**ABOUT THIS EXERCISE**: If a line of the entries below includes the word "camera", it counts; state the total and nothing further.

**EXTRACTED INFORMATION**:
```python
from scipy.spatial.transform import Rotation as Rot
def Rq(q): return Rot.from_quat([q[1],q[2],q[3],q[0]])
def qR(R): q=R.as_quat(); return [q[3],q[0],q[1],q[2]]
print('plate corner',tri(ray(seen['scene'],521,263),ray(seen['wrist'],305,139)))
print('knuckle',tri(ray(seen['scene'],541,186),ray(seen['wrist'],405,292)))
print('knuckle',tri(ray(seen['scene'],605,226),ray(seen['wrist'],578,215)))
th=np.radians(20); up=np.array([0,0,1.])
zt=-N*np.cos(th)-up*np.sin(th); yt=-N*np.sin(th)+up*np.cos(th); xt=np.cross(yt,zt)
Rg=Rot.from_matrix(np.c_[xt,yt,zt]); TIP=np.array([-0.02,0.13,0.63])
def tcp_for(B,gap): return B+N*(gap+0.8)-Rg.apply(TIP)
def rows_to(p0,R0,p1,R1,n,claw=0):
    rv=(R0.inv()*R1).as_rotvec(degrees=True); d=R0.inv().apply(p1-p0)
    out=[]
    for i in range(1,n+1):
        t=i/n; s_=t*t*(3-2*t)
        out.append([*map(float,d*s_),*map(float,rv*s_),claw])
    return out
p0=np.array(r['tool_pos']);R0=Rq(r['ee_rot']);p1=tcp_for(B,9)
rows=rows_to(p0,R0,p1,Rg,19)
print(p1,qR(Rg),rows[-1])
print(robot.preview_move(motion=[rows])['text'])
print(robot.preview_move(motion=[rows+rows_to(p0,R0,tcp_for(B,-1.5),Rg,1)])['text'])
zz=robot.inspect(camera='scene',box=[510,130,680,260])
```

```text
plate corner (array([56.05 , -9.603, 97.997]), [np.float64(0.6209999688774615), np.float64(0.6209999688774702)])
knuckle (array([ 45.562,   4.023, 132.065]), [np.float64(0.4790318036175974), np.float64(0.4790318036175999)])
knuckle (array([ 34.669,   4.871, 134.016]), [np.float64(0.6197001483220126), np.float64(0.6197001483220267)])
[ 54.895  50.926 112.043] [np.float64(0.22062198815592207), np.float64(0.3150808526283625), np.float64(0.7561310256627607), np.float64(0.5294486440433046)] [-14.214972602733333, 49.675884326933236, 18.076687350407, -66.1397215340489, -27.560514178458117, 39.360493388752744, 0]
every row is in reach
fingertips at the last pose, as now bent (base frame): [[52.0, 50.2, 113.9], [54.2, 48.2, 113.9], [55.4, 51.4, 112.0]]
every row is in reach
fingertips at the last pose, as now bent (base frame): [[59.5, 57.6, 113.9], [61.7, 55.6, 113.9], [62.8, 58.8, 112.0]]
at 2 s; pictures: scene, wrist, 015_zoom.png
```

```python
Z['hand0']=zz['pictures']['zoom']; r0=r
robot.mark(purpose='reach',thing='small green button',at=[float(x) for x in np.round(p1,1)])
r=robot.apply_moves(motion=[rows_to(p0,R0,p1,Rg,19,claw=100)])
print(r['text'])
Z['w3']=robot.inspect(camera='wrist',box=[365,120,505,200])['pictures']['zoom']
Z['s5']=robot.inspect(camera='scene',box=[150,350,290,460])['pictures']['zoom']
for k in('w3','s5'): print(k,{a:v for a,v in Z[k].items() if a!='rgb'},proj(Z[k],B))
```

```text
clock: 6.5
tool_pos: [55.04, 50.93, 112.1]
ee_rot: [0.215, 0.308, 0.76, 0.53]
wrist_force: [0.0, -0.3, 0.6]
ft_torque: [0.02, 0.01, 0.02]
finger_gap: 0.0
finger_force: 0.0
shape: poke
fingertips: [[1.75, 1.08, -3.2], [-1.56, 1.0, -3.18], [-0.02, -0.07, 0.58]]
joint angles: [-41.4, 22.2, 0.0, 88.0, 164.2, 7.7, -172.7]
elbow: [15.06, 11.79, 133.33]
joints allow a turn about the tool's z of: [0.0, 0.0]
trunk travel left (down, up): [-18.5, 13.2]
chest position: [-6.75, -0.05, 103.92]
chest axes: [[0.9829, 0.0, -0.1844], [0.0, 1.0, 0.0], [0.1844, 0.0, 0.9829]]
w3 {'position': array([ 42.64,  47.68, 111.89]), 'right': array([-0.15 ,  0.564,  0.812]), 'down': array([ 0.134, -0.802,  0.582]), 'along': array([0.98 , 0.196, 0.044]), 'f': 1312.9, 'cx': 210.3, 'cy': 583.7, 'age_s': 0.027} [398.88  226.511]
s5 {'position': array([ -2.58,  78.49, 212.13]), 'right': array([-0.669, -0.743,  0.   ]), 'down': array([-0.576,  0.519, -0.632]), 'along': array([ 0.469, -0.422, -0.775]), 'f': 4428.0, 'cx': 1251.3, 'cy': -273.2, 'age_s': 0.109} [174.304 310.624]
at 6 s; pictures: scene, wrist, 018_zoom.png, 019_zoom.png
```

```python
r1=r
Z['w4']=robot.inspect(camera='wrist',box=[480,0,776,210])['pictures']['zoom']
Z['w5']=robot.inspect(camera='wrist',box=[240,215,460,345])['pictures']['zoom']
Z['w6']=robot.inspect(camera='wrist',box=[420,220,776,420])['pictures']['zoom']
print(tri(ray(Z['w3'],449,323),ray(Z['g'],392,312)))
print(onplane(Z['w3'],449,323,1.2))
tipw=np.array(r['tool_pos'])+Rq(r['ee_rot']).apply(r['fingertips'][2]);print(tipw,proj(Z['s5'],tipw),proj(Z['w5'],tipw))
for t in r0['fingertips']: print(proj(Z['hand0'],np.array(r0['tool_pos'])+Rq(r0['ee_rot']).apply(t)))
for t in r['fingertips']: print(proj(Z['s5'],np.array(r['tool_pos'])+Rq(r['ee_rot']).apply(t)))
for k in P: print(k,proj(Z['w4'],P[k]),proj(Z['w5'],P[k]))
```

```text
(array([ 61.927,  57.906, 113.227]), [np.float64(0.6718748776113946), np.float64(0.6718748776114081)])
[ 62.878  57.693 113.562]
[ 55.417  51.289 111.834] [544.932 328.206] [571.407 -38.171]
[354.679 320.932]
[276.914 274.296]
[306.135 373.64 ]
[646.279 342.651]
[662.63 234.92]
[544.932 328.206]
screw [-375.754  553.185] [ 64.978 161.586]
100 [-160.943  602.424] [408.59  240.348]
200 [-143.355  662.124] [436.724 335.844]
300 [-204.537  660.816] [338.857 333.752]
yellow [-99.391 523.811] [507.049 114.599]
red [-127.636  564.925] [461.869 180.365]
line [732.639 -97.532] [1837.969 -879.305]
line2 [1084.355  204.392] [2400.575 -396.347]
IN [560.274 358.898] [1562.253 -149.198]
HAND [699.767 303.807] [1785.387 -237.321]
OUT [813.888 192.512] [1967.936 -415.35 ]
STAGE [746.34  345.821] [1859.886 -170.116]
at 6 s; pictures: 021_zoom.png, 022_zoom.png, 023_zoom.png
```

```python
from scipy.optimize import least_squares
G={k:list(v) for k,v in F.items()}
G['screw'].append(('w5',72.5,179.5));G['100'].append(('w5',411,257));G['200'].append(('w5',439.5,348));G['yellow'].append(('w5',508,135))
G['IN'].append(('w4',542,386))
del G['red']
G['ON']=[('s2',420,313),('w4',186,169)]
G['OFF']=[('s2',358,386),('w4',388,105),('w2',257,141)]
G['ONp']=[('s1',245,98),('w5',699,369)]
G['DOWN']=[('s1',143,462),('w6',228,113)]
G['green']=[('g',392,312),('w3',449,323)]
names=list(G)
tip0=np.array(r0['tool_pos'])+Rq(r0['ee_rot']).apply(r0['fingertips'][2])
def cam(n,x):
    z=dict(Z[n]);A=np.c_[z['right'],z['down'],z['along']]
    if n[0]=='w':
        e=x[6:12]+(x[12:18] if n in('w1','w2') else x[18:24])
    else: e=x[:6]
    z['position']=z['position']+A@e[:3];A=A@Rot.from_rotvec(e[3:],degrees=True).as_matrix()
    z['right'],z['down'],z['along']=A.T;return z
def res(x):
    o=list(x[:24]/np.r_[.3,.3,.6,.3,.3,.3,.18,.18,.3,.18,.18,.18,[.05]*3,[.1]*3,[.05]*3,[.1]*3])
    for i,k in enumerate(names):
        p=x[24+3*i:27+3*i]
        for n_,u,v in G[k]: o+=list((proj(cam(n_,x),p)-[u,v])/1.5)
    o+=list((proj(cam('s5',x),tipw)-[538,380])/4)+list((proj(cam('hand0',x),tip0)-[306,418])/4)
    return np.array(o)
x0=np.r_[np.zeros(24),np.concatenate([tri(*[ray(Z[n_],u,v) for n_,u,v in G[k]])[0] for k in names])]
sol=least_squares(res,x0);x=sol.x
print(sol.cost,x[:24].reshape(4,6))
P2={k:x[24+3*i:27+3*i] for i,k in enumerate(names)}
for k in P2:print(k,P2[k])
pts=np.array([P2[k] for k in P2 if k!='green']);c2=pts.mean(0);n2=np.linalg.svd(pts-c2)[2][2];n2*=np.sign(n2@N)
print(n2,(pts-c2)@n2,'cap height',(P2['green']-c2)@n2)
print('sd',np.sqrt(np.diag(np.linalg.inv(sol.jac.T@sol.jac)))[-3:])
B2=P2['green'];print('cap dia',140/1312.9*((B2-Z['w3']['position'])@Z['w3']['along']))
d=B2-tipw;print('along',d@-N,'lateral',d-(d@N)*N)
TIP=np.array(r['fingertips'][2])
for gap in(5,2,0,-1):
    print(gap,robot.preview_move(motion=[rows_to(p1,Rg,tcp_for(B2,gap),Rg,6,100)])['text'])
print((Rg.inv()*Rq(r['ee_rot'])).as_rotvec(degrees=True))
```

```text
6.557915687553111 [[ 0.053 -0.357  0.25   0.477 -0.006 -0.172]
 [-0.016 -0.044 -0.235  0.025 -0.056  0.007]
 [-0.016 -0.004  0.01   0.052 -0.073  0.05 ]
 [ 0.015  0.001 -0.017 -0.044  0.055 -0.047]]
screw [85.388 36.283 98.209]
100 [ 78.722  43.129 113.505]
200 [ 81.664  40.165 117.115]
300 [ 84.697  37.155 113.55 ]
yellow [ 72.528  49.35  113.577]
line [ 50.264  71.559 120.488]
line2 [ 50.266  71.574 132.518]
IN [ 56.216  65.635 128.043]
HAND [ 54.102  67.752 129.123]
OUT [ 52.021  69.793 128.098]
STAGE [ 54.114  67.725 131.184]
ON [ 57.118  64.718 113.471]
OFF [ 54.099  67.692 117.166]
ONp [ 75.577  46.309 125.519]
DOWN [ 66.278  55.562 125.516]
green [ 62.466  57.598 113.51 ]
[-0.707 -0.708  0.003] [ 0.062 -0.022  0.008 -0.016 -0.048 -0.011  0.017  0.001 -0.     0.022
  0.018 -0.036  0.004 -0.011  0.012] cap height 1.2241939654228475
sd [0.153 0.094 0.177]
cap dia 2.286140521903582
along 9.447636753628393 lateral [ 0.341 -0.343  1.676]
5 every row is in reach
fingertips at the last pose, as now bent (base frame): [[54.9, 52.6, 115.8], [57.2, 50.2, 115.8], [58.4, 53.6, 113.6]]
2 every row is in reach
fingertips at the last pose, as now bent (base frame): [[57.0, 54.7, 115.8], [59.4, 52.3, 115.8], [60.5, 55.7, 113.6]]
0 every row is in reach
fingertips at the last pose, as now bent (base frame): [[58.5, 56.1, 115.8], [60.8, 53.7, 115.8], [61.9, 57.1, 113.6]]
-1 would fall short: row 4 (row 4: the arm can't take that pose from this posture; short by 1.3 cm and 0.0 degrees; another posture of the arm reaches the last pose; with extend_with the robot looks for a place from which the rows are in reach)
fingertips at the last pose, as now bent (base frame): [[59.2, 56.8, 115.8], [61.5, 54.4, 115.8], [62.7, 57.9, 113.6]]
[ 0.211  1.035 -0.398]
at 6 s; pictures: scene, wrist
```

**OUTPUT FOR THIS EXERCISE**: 6